Six firefighters with Midway Fire Rescue were quarantined for 14 days after they were exposed to a patient who ultimately tested positive for COVID-19.

Fortunately, none of those first responders tested positive, but the two-week loss in manpower was significant for the smaller department.

Midway Fire Rescue covers Pawleys Island and other parts of Georgetown County.

Its fire crews have been wearing Tyvek suits over their gear and taking other precautions while responding to emergency calls for sick patients.

“We live in a small world…It’s very easy for someone, particularly in this incident, this event we are dealing with, you may not know you are exposed. And you get in a fire station, and it’s six or seven or eight men or women there and social distance…you can try to do that…but it’s like living at home,” Fire Marshal Mark Nugent said. “Then, on that same token, we don’t want them taking it home to their families.”

The International Association of Fire Fighters is working to create a database of exposures. Officials said the only way their members can protect their communities is if they have the proper personal protective equipment to prevent exposure. The group is asking its members to complete surveys to help them make sure resources are available to keep first responders safe.

According to the IAFF’s tracker, St.
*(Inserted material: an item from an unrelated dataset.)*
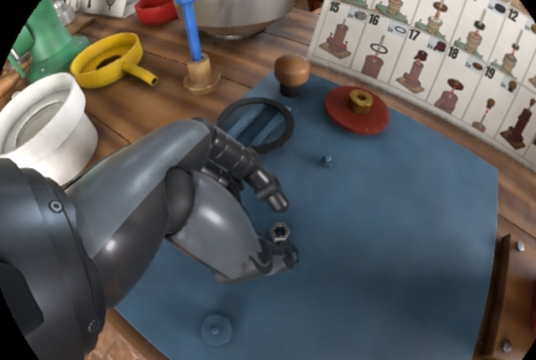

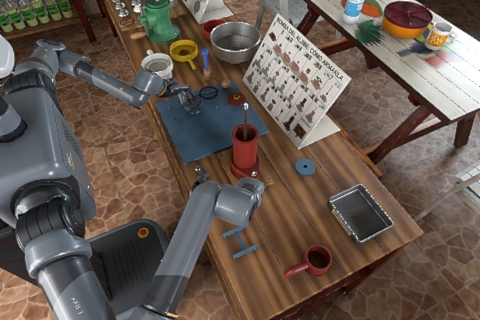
Johns Professional Firefighters Local 3883 reported two fire members had been exposed, but zero had been quarantined or tested.

Meanwhile, officials with the North Charleston Fire Department said they’ve had four exposed personnel, five quarantined, and one firefighter who has tested positive for the coronavirus.

The firefighter has since recovered and has been cleared to return to work, according to Stephanie Julazadeh, the department’s deputy chief of professional standards.

Like many surrounding departments, North Charleston’s fire stations have been closed to visitors, citizens requesting smoke alarm installations in their homes are being screened for COVID-19 symptoms, and car seat safety checks are being done virtually.

Julazadeh also said firefighters are staging for non-critical EMS calls to reduce the amount of exposure to a patient, receiving information from dispatchers if a patent has had any coronavirus symptoms, and wearing facemasks, face shields, gowns and gloves to protect themselves from exposure.